New Trauma Dashboards Reveal Top Causes of Trauma Injury and Death in Arizona, Opportunities for Prevention


Editor’s note: Information in this blog about the causes of child injury and death have been updated.

Each year, the State Trauma Advisory Board collaborates with the ADHS Bureau of EMS and Trauma System (BEMSTS) to publish a report summarizing injury and trauma mortality in Arizona. 

This year, there are two new resources to share as part of the State Trauma Advisory Board 2023 Report: an online interactive Trauma Dashboard and a Motor Vehicle Traffic (MVT)-Related Trauma Dashboard. Both dashboards currently display data reported to the Arizona State Trauma Registry from 2017 through 2022. They serve to provide valuable insight into the top mechanisms of injury and trauma deaths in Arizona. 

The Trauma Dashboard shows top mechanisms of injury and trauma deaths, with the ability to filter through several years of data to identify trends, risk and protective factors, and opportunities for injury prevention. The MVT-Related Trauma Dashboard shows incidents of Motor Vehicle Traffic related traumatic injury reported to the Arizona State Trauma Registry. 

As Arizona’s population continues to expand, the rise of traumatic injuries and deaths represents a significant health and economic challenge for the state.

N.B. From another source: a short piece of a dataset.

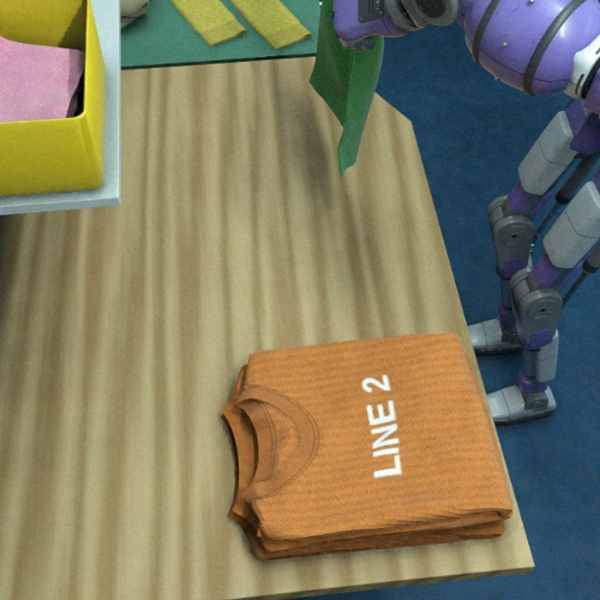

The Trauma Dashboard shows that there are increases in both the trauma incidents (4%) and trauma-related deaths (3%) reported to the registry in 2022.

Among children ages 0 to 17, falls were the top mechanism of injury, but firearms were the top cause of death. In 2022, twenty-six pediatric patients died from firearm injuries, or one-third of the total of 78 pediatric trauma deaths. Thirty out of 78 (38.4%) pediatric deaths were motor vehicle related trauma incidents, and seven deaths (9.0%) were a result of child abuse. 

For adults older than 65 years of age, falls were the top mechanism of both injury and death, with 23,826 fall injuries (83.5% of the total injuries for this age group) and 554 deaths. Adults over 65 had the highest trauma rate of any age group. The rate of trauma incidents continues to be highest among the American Indian or Alaska Native population for all age groups. 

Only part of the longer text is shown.